Ella odiaba su pelo, siempre lo usaba como escudo e intentaba taparse los ojos con él sin saber que por muy común que fuese el color de sus ojos, le quitaban el sueño a cualquiera, a mi. Y no sabéis las veces que había deseado abrazarla y esconderme en su larga melena y oler esa fragancia a coco que me volvía loco. No sabes las veces que he pensado que el mismísimo paraíso estaba ahí, en su cuello, ni tampoco las veces que he deseado enredar mis dedos por todo su pelo, esa larga melena que parecía estar tejida por dioses que intentaron hacerla perfecta y lo consiguieron.
Ella odiaba mirarse al espejo pero por mi lo intentaba; a veces la veías ahí delante, frágil y callada, mucha gente pensaría que simplemente se estaría observando pero yo, yo sabía que dentro de su mente no dejaba de repetirse lo horrible que era y cómo alguien como yo podía quererla. Y cuando la veía demasiado seria, me ponía justo detrás suya, la rodeaba con mis brazos y me apoyaba en uno de sus hombros y la miraba fijamente en el reflejo del espejo y con una pequeña sonrisa le decía lo preciosa que estaba y, aunque no quisiera, ella siempre acababa sonriendo.
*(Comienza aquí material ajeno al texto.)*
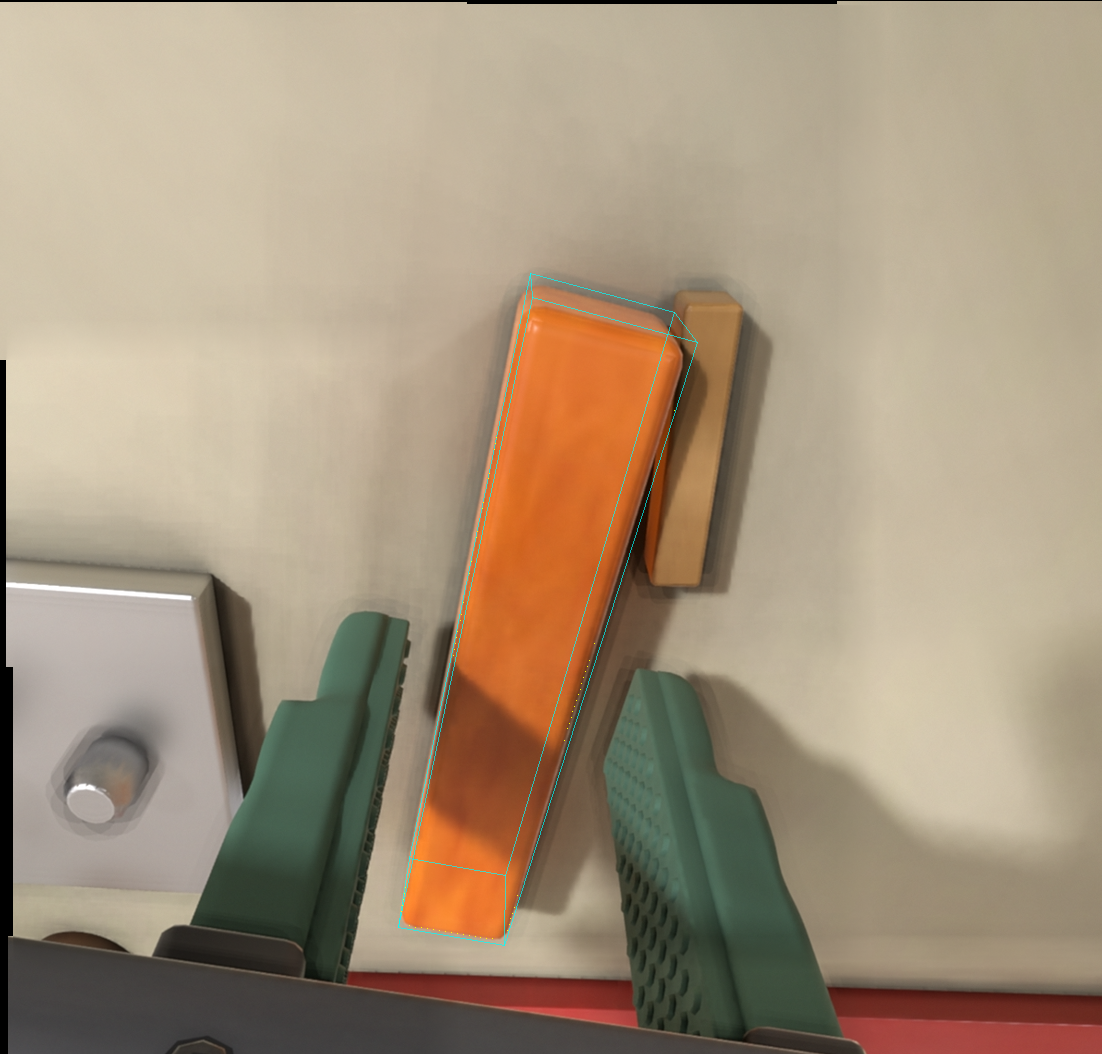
Y después se giraba, se giraba para besarme sabiendo que en ese beso me decía aquellos 'gracias' que no tenía valor a pronunciar sabiendo que, con esas estupideces que yo le hacía, empezaba a quererse un poco más.
Ella odiaba tantas cosas que yo empecé a querer pero, hostia, teníais que ver lo feliz que era cuando estaba conmigo, se reía sin miedo, se miraba al espejo sabiendo que yo aparecería por detrás, se peinaba queriendo estar más guapa sin saber que a mi me gustaba más desmelenada, más despeinada; a lo loco, después de hacer el amor; en ese instante cuando me sonreía y me decía lo mucho que me quería estaba preciosa. Qué digo preciosa, estaba increíble, insuperable. No había cosa más bonita que verla despertar entre mis brazos y sentir que cada vez que ella no podía más, se venía a refugiar en estos sabiendo que ahí, era el mejor lugar de todos en el que llorar porque sabía que yo la cuidaría y, ahora que no estoy ahí para cuidarla me pregunto si se seguirá queriendo como me gustaría que lo hiciese, queriéndose tanto como yo le quise y le quiero.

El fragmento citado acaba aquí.